Sul Lagazuoi e sulla Marmolada, tra il 1915 e il 1917, italiani e austro-ungarici si combatterono a colpi di mine e di gallerie scavate nella roccia e nel ghiaccio. Oggi due musei restituiscono la memoria di quella “guerra bianca” combattuta alle quote più estreme.

Il Lagazuoi, la guerra di mina
Il Lagazuoi (2.835 m) sovrasta il Passo Falzarego, tra Cortina d’Ampezzo e la Val Badia. Tra il 1915 e il 1917 la montagna fu teatro di uno dei fronti più aspri della Grande Guerra tra il Regno d’Italia e l’Impero austro-ungarico: due plotoni di Alpini occuparono le posizioni sul versante sud già nell’ottobre 1915, dando avvio a una lunga guerra di posizione combattuta in quota. Entrambi gli eserciti scavarono nella roccia estesi sistemi di gallerie: gli austro-ungarici fortificarono l’interno del Piccolo Lagazuoi, mentre gli italiani realizzarono lungo la Cengia Martini una galleria di oltre un chilometro, concepita come galleria di mina, fatta brillare nel giugno 1917 con oltre trentamila chilogrammi di esplosivo. Gli austriaci risposero con proprie mine. Nessuno dei due eserciti ottenne una vittoria decisiva sulla vetta; dopo la disfatta di Caporetto, nel novembre 1917, le truppe italiane abbandonarono tutte le posizioni.

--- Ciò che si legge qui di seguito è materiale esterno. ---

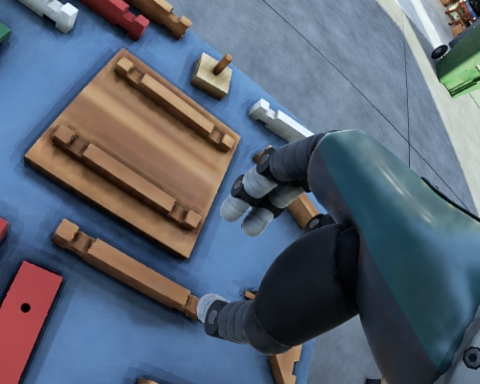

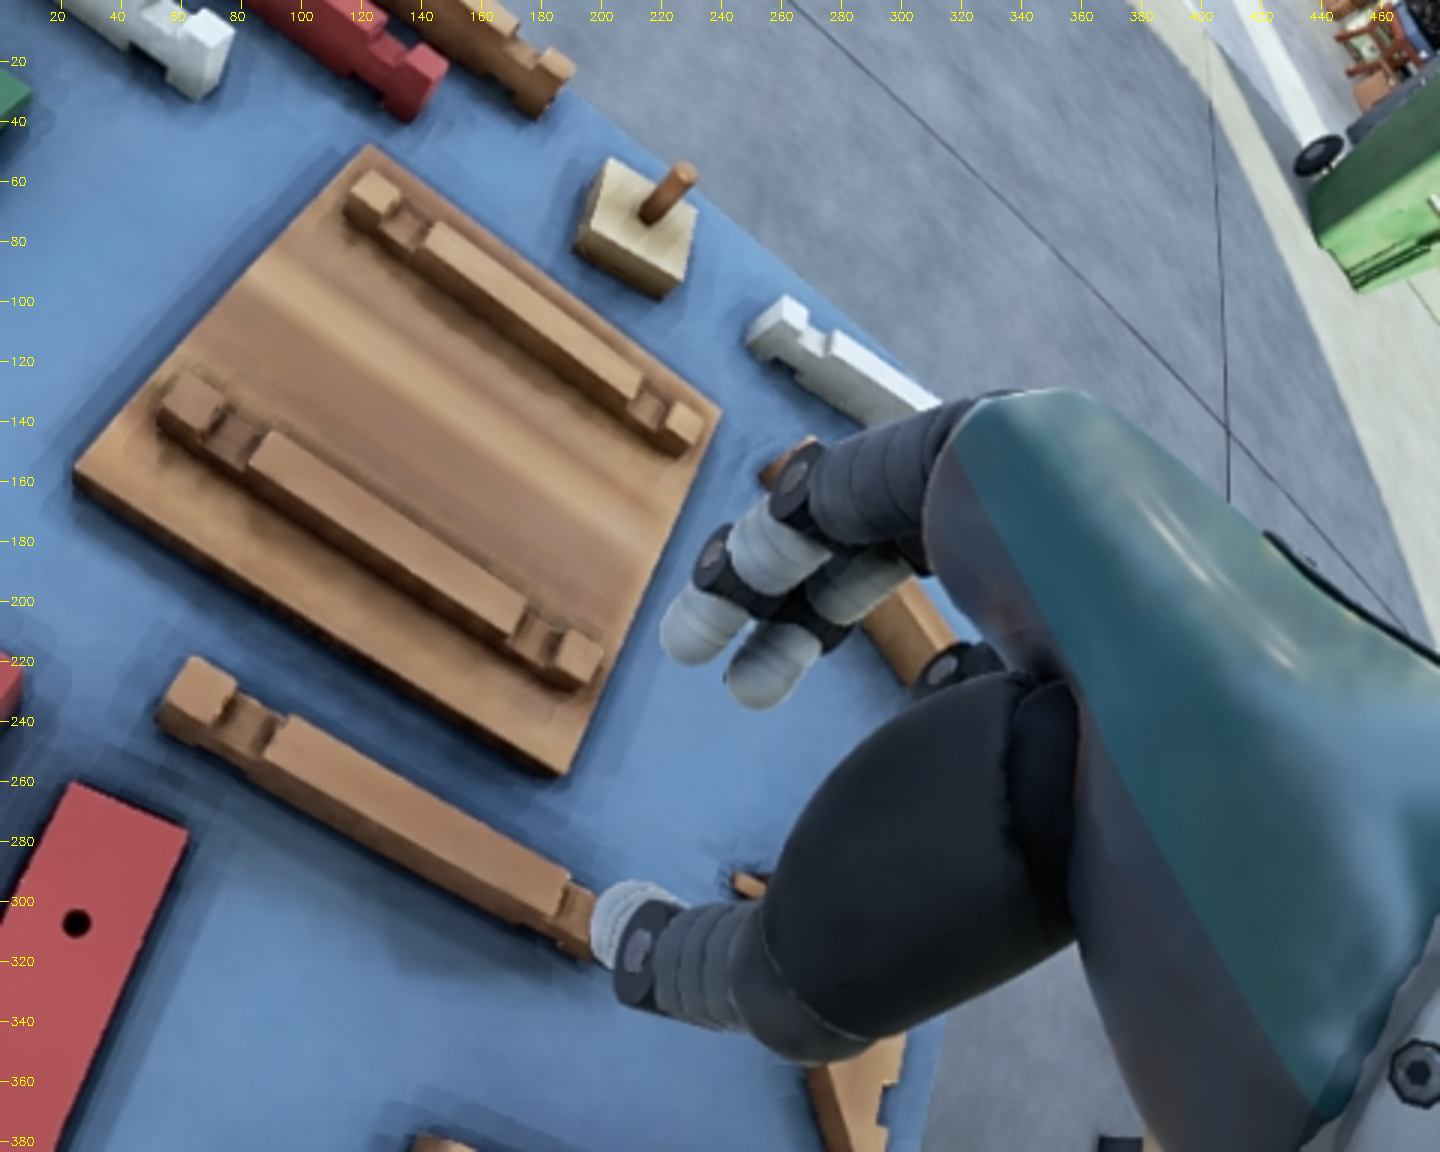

Oggi l’area costituisce il Lagazuoi Museo all’aperto della Grande Guerra: un percorso di trincee, gallerie, ricoveri e postazioni per mitragliatrici restaurati e segnalati, visitabile nella stagione estiva. Vi si può camminare lungo il Sentiero Kaiserjäger, ferrata attrezzata con funi metalliche che un tempo collegava il fondovalle alle posizioni sommitali, oppure percorrere l’antica Galleria del Lagazuoi, con un dislivello interno di circa 650 metri tra il Passo Falzarego e il Rifugio Lagazuoi. La cabinovia del Lagazuoi collega comodamente il passo al rifugio, rendendo la vetta accessibile anche senza scalate impegnative.
La Marmolada e la guerra bianca
La Marmolada, con la Punta Penia (3.343 m), è la montagna più alta delle Dolomiti e fu anch’essa fronte di guerra, teatro della cosiddetta “guerra bianca” combattuta tra rocce e ghiacci. Il 13 dicembre 1916, ricordato come il giorno di Santa Lucia, una valanga di circa un milione di metri cubi di neve e ghiaccio travolse le postazioni austro-ungariche, uccidendo circa 300 soldati. Per proteggersi dal fuoco nemico e dalle intemperie, gli austro-ungarici scavarono nel cuore del ghiacciaio un vero labirinto di gallerie e ricoveri, noto come “Città di Ghiaccio”, oggi scomparso a causa del naturale movimento e assottigliamento del ghiacciaio.

Il museo a 3.000 metri
A quota 3.000 metri, su Punta Serauta, sorge il Museo Marmolada Grande Guerra 3000m, il museo più alto d’Europa: fondato da Mario Bartoli e inaugurato il 9 giugno 1990, è stato completamente rinnovato nel 2015 in occasione del centenario del conflitto. Su circa 300 metri quadrati espone reperti, armi, uniformi, documenti, fotografie d’epoca e un allestimento multimediale che racconta la vita dei soldati alle quote più estreme mai raggiunte da un fronte di guerra. Il museo è raggiungibile con la Funivia Marmolada da Malga Ciapela, nel comune di Rocca Pietore.
Come organizzare la visita
Entrambi i siti sono raggiungibili con impianti di risalita (cabinovia del Lagazuoi da Passo Falzarego, funivia Marmolada da Malga Ciapela) e sono accessibili nella stagione estiva; per orari, aperture e condizioni del percorso attrezzato si consiglia di consultare i siti ufficiali prima della visita. Fanno parte di una rete più ampia di musei e sentieri della Grande Guerra che punteggiano le Dolomiti Bellunesi.
Fonti: Wikipedia, lagazuoi.it, Museo Marmolada Grande Guerra, funiviemarmolada.com.